Belanda memenangi pertandingan melalui gol penentu Dumfries, lima menit sebelum waktu normal usai. Optimisme membuncah di tim ”Oranye” setelah menang 2-0 atas Austria pada laga kedua Grup C dan menang lebih telak lagi, 3-0, atas Macedonia Utara pada pertandingan ketiga.
Wajah baru Oranye
Belanda tampil dengan wajah baru, dengan bintang-bintang relatif muda yang penuh semangat.
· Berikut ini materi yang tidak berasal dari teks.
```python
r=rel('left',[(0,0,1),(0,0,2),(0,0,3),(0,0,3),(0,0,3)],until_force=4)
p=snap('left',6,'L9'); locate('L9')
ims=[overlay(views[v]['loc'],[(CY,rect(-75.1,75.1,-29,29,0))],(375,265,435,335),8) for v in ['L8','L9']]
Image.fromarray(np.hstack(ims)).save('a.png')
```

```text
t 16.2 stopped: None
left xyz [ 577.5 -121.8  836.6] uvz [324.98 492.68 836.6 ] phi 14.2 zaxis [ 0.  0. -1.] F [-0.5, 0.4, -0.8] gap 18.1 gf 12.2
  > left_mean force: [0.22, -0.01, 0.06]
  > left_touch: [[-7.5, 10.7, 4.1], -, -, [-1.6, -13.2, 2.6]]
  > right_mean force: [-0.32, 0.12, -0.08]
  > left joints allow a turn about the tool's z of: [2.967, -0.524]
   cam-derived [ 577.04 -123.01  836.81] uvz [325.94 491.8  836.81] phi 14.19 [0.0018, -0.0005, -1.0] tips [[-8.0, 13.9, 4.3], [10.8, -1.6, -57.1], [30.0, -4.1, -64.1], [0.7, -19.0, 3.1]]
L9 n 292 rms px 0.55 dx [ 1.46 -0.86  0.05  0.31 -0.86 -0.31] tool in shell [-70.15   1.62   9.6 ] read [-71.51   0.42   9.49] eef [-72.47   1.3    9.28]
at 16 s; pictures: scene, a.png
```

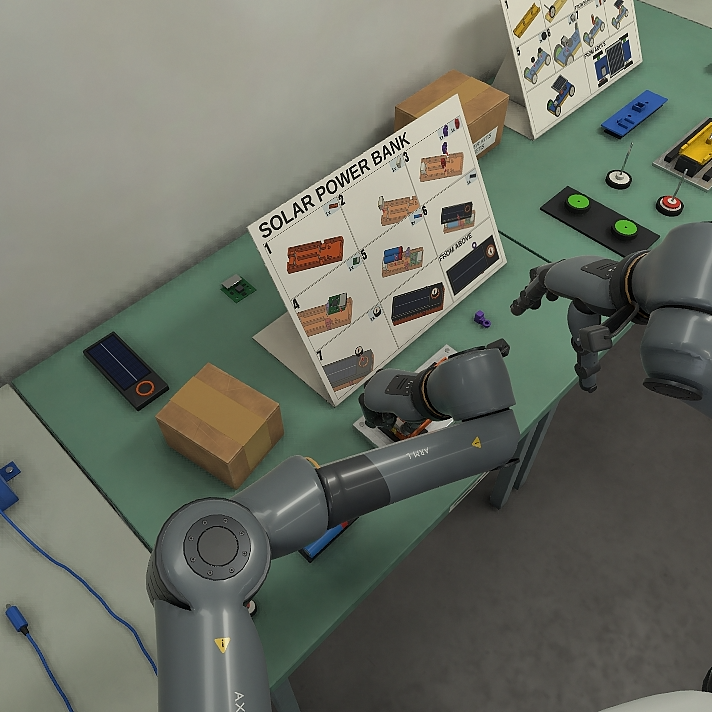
Perubahan wajah komposisi tim Oranye ini menggantikan sejumlah nama besar langganan tim Belanda yang sudah pensiun atau gantung sepatu, seperti Arjen Robben, Wesley Sneijder, Dirk Kuyt, dan Robin van Persie.
Perubahan wajah ini menjadi konsekuensi dari sejumlah kegagalan Belanda setelah terakhir kali mereka tampil sebagai pemenang ketiga di Piala Dunia Brasil 2014. Setelah itu, mereka gagal melaju ke putaran final Piala Eropa Perancis 2016 dan Piala Dunia Rusia 2018.
Dari rekam jejak tim Oranye, Sneijder masih diandalkan hingga kualifikasi Piala Eropa 2016 dan Piala Dunia 2018. Sementara Robben masih memperkuat tim Oranye hingga kualifikasi Piala Dunia 2018. Adapun nama Van Persie masih ada di skuad Belanda pada kualifikasi Piala Eropa 2016.
Untuk negara yang timnya tiga kali menjadi finalis Piala Dunia, yakni 1974, 1978, dan 2010, gagal lolos kualifikasi di kedua perhelatan itu tentu aib tak termaafkan di mata fans. Terlebih, Belanda pernah tampil sebagai juara Eropa pada perhelatan 1988, melalui aksi menawan trio Ruud Gullit, Marco van Basten, dan Frank Rijkaard.
Upaya keras evolusi tim Belanda diprediksi berakhir manis hingga sebelum laga 16 besar melawan Ceko. Betapa tidak? Belanda lolos bermodal tiga kemenangan di Grup C, sementara Ceko hanya menjadi peringkat ketiga Grup D. Tim asuhan Jaroslav Silhavy hanya sekali menang, plus sekali seri dan sekali kalah.
Namun, apa yang tersaji di atas kertas tak selamanya terbukti di lapangan hijau. Belanda kepayahan mencetak gol ke gawang Ceko pada laga di Stadion Puskas Arena, Budapest, Hongaria, 27 Juni 2021.
Salah satu kuncinya, Ceko tidak begitu saja membiarkan pemain Belanda memainkan umpan satu-dua dari kaki ke kaki, dengan marking ke pemain-pemain Belanda yang menguasai bola. Tak pelak, Belanda terpaksa memainkan umpan-umpan yang cenderung panjang. Tiki-taka pun menemui jalan buntu.
Optimisme Belanda berubah menjadi malapetaka ketika Mathijs de Ligt menyentuh bola dengan tangan di seputar kotak penalti.
Optimisme Belanda berubah menjadi malapetaka ketika Mathijs de Ligt menyentuh bola dengan tangan di seputar kotak penalti. Wasit Sergei Karasev mengganjar De Ligt dengan kartu merah langsung karena dinilai menghalangi terjadinya gol. Maklum, andai bola natural bergulir, gawang Maarten Stekelenburg terancam, meskipun terancam bukan berarti pasti berbuah gol.
Ceko lantas ”menghukum” Belanda dengan dua gol, satu oleh Tomas Holes yang juga ”Star of The Match”, plus satu lagi oleh striker Patrik Schick. Dalam wawancaranya dengan tabloid Sport, Schick yang juga penyerang Bayer Leverkusen itu berujar, ”Belanda mungkin punya pemain-pemain dengan kemampuan individual lebih baik, tetapi kami telah menunjukkan spirit tim.”
Begitulah, permainan kolektif Ceko mampu meredam tiki-taka Belanda, tim yang lebih difavoritkan. Apa daya, setelah gagal lolos kualifikasi Piala Eropa 2016 dan Piala Dunia 2018, Belanda belum bisa sepenuhnya bangkit di Piala Eropa 2020. Perlu waktu bagi tim hasil regenerasi ini untuk lebih matang beberapa tahun ke depan.